Postby parel » Wed Dec 09, 2015 6:13 pm

Another thread that keeps being bumped to the top and curiosity causes me to open it. It leaves me wondering "what is this thread about?" Oh, a bunch of guys talking about feminism (I think) or being a man or something like that. Whatever, I know it's about a topic that doesn't concern me. Now, I'm not trying to censor the traffic here, it's pretty thin these days and we need input from people.

Not everyone "loves" feminism. I have misgivings about it because "the movement" is white-centred and white-dominated. Women of colour are often forced to choose between their race and their gender, and naturally, race will always win out. To elaborate, a few months ago, there were five domestic violence related murders in my hometown of Brisbane in one day. There was a public outcry about it - the government should do more, perpetrators must be held accountable etc etc. I lost a few female friends in that week (FB "friends" whatever that means) who were calling for harsher penalties for perptrators of Domestic Violence. A lot of these women were traumatised by their own experiences of DV and clearly, want things to change.

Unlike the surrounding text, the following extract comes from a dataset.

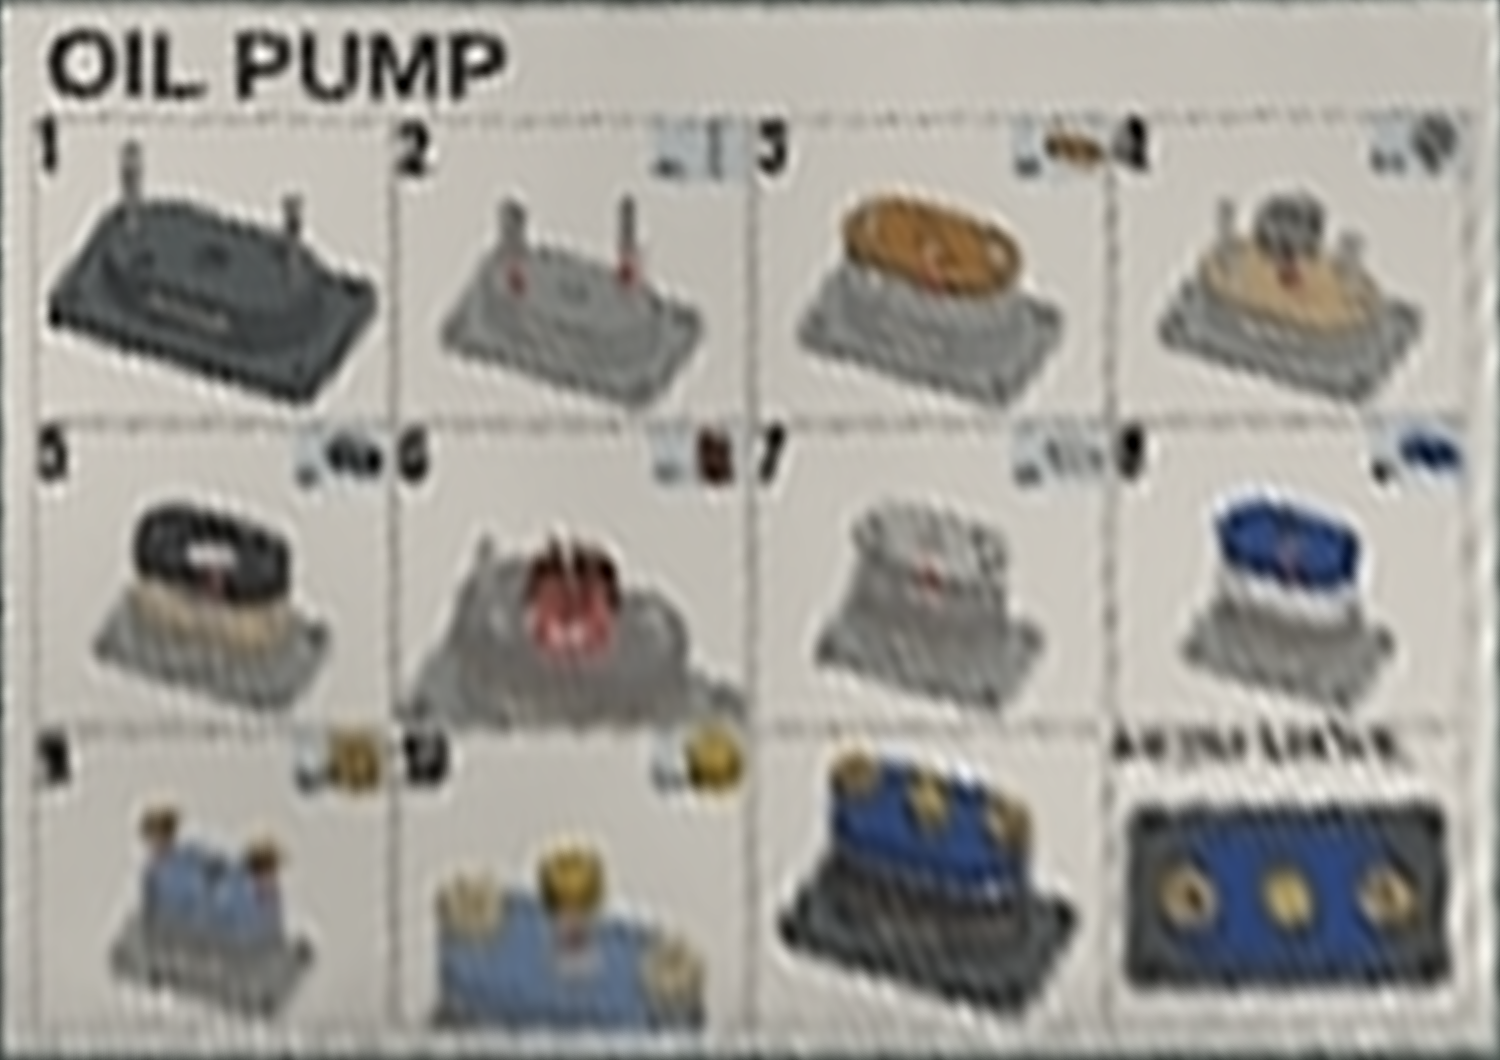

Why we fell out is because I disagreed with the "harsher penalties", "more police" line because law and order initiatives tend to affect indigenous people the most (currently, I'm in Australia). When aboriginal women get beaten up, the last thing they are likely to do is to report to police. Aboriginal people make up 60% of the prison population in Queensland compared to being only 2% of the population. They also have a habit of dying in custody. I was attacked for allegedly "attacking" these white feminists for trying to "do something" about DV. I hardly got to even offer my solution which is for more funding to be made available for community-based initiatives. They were lauding the government who set up a State "DV helpline". I was castigated for pointing out what a bad idea it was because women in distress who spill their guts could face punitive consequences later. Nobody else saw the potential conflict of interest there. So I was defriended and blocked by a bunch of well-meaning "lefty feminists". They didn't understand that the survivial of indigenous races is of paramount importance to indigenous people, and that gender politics comes second. Within the framework of indigeny though, there are many "movements" of women trying to break barriers and effect change. There is no feminist sisterhood that i have ever encountered, unless you count those who think success is about advancing a career or being able to display vast sums of wealth.

Feminism has never included women of colour, let alone centred on them. Radical (read: unreconstructed) feminists are also hunting down sex workers in the name of 'rescue' by redefining violence and labelling prostitution AS rape. So we have to deal with the carceral feminists who want us all locked up and segregated from "clean" society in the interests of "saving" us from our own oppression (you'd be surprised how many times the term "Stockholm Syndrome" is invoked to describe any sex worker who does not subscribe to the idea that sex work is inherently exploitative) and the mainstream feminists who think they have all the answers and that the "white" worldview is the only one that is valid.

I won't come out openly and bag feminism anymore. I used to, but now see it as counterproductive. Instead, it is better to regenerate something new, with sisters and allies and any person with a conscience to see that our collective liberation lies in adherence to basic principles of love and respect.

I don't want to be equal to men. I already know, that as a woman I am better.